We have two ANOVA tables. The top table evaluates the effect of soil in our main plots. Looking at the degrees of freedom, we can see we have 3 soils - 1 = 2 degrees of freedom for soil and (4 blocks - 1) x 3 = 9 degrees of freedom for the error. The F-value is the ratio of the mean square for soil and the mean square for the main factor error (residuals).

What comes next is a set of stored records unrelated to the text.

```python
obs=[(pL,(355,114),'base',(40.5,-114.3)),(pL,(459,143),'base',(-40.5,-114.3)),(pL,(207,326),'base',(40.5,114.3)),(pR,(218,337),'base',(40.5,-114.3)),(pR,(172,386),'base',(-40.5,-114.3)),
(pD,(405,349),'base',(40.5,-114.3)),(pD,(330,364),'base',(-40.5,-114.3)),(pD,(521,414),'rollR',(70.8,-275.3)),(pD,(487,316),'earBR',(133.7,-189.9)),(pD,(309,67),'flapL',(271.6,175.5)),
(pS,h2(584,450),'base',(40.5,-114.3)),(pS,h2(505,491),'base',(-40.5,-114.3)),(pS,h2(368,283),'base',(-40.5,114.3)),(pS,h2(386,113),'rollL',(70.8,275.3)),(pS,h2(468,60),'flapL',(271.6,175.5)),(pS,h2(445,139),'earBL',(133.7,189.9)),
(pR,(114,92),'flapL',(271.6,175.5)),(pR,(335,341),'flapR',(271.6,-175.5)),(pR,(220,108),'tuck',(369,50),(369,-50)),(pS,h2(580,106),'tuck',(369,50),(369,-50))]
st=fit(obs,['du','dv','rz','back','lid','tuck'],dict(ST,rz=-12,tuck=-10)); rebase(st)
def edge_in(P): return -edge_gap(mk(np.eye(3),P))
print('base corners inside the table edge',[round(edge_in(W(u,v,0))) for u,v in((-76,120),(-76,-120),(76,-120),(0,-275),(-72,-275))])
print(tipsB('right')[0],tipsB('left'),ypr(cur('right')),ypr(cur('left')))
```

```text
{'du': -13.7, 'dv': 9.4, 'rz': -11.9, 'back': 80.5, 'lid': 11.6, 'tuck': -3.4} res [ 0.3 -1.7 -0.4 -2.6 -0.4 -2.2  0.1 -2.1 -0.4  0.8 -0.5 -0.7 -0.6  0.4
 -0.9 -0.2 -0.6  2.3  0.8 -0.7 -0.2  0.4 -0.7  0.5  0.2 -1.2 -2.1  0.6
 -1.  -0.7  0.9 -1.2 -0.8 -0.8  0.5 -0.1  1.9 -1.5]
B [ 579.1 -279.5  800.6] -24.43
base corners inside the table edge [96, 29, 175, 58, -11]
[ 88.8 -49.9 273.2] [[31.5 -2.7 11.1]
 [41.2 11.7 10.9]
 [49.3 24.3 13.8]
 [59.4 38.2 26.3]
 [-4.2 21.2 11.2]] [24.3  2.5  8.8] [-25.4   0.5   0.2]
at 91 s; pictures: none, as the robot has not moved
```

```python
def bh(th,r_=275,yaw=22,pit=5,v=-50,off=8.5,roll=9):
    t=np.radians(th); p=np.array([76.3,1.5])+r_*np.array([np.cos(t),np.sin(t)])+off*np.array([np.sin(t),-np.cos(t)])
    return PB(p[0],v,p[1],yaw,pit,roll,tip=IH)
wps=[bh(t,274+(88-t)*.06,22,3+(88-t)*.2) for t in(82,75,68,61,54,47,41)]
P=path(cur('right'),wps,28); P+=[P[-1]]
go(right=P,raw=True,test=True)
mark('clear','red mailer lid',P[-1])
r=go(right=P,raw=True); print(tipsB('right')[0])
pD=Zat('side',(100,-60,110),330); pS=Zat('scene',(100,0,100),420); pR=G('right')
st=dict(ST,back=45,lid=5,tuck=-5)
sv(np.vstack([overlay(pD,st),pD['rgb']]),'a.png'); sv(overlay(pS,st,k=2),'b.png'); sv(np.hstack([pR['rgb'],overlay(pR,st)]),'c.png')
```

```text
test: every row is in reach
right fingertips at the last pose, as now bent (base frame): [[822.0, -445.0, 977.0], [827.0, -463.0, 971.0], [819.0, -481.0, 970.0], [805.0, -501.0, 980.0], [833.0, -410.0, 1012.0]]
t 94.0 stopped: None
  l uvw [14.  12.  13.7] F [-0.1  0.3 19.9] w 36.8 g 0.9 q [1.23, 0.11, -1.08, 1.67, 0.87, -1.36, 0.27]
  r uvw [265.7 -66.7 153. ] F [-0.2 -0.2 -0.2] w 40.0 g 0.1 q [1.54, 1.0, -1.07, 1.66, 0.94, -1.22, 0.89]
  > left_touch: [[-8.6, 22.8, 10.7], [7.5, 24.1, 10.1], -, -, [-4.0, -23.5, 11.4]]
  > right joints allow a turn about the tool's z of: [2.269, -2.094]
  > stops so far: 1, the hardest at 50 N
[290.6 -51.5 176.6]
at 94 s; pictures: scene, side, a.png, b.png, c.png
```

The second table evalulates the effect of of the harvest stage and the interaction between soil and harvest stage in the subplots. There are 2 stages - 1 = 1 degree of freedom for harvest stage and *(3 soils - 1) x (2 stages - 1) = 2 degrees of freedom for the interaction. The F-values for the harvest stage and interaction effects are the ratios of their mean squares to the mean square for the subplot error (residuals).

We analyze the ANOVA results the same as we would for any factorial trial. Looking at our table, we see significant results for soil, harvest stage, and their interaction. So lets go straight to the interaction plot.

We can see the the total polyphenol concentration was affected by harvest stage in each soil. Orange habaneros had greater total polyphenos than green ones. Furthermore, we can see that black soils produced the fewest total polyphenols when habaneros where harvested green, but the most when they were harvested orange.

Looking at our interaction tables, we see soil has a significant effect on total polyphenols at both harvest stages.

harvest_stage	term	df	sumsq	meansq	statistic	p.value
green	block	3	312.1119	104.03731	0.4324894	0.7375426
green	soil	2	5006.9642	2503.48208	10.4071271	0.0112036
green	Residuals	6	1443.3275	240.55458	NA	NA
orange	block	3	79.2278	26.40927	0.1592069	0.9199513
orange	soil	2	2253.3551	1126.67757	6.7921174	0.0287564
orange	Residuals	6	995.2810	165.88017	NA	NA

And that harvest stage had a significant effect at each level of soil.

soil	term	df	sumsq	meansq	statistic	p.value
black	block	3	79.03859	26.34620	0.0555253	0.9798439
black	harvest_stage	1	32872.72483	32872.72483	69.2801410	0.0036344
black	Residuals	3	1423.46960	474.48987	NA	NA
brown	block	3	214.87947	71.62649	0.5937286	0.6605111
brown	harvest_stage	1	7062.17490	7062.17490	58.5400106	0.0046367
brown	Residuals	3	361.91529	120.63843	NA	NA
red	block	3	390.95481	130.31827	1.0869202	0.4734925
red	harvest_stage	1	8122.82365	8122.82365	67.7484520	0.0037542
red	Residuals	3	359.69045	119.89682	NA	NA

7.5 Conclusion

Experimental design of multiple treatment experiments plays a critical role in the quality of our data and the inferences that can be made. In most cases, you will probably run randomized complete block design experiments with a single factor, where blocking will reduce the error among plots within each block.

The factorial design allows greater efficiency if you are interested in studying two factors. It is also the only way to study the interaction between two factors.

Finally, where one factor is known to be more subtle (and therefore, harder to test signficance for) than a second factor, or where differences in equipment size make it more practical to nest one factor inside the other, the split-plot design can be very useful.